Other aspects of Chinese port investment along the MSR routes are discussed in the ECFR analysis. The authors of this paper suggest that “operating port terminals is a source of predictable and stable return on investment for Chinese conglomerates…” This characteristic of profitability provides an incentive for investing directly in port development projects, and also into port and terminal operations and management. Port and terminal management is a prominent feature in Hambantota and Colombo, Gwadar, Djibouti and Piraeus.

During 2016 and 2017 there was a surge in Chinese companies acquiring equity stakes in port management companies around the world. Some were within the MSR as usually defined, while others were elsewhere. Among notable investments of this type were Rotterdam container terminal, container terminals in Valencia and Bilbao, Vado Ligure and Khalifa Port.

Implied consequences

Strategic objectives are sometimes deduced, anticipating use of ports for naval activities related to security operations. There have been many suggestions that all three ports within the MSR reviewed above could become bases for the Chinese navy or, at least, could be used for this purpose in times of conflict.

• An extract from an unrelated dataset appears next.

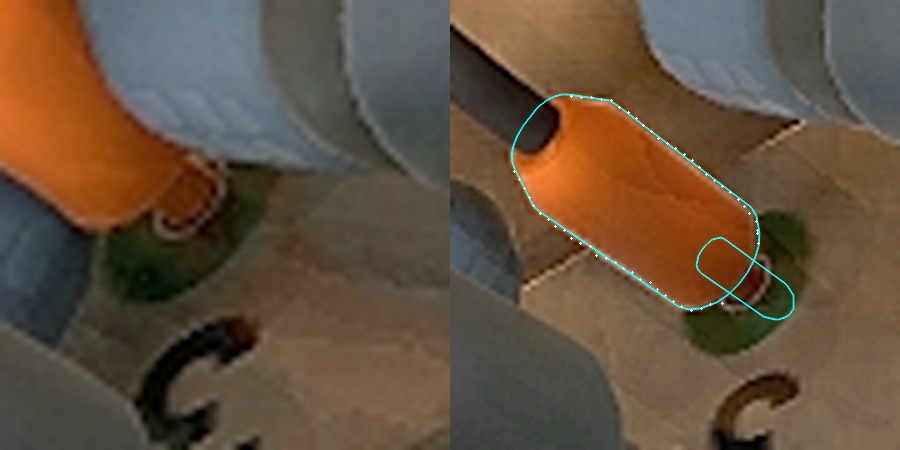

Apart from brief visits by individual Chinese navy warships, a common practice in numerous ports around the world, evidence validating the theory has been limited. However, the CSIS study contends that “there is no question that the infrastructure is being created with dual-use purposes in mind”. The ECFR study concurs, suggesting that “it is…a matter of the right conditions being met rather than of whether China will proceed to build new ‘overseas logistical facilities’ for its navy”.

A concern for the international community and for the host country is the leverage potentially gained by China when it finances B&RI port and other infrastructure. Heavy indebtedness may enable more pressure to be exerted on the government of a B&RI partner, possibly resulting in economic dependency which could be exploited for strategic purposes. This perception has been seen to cause political unrest or, at least, opposition within host countries.

In one prominent case where debt became overwhelming, China acquired the assets. As already mentioned, Sri Lanka’s government has allowed ownership of Hambantota to be transferred to a Chinese state-owned company, which has acquired a controlling equity stake in the port and an extended operating lease.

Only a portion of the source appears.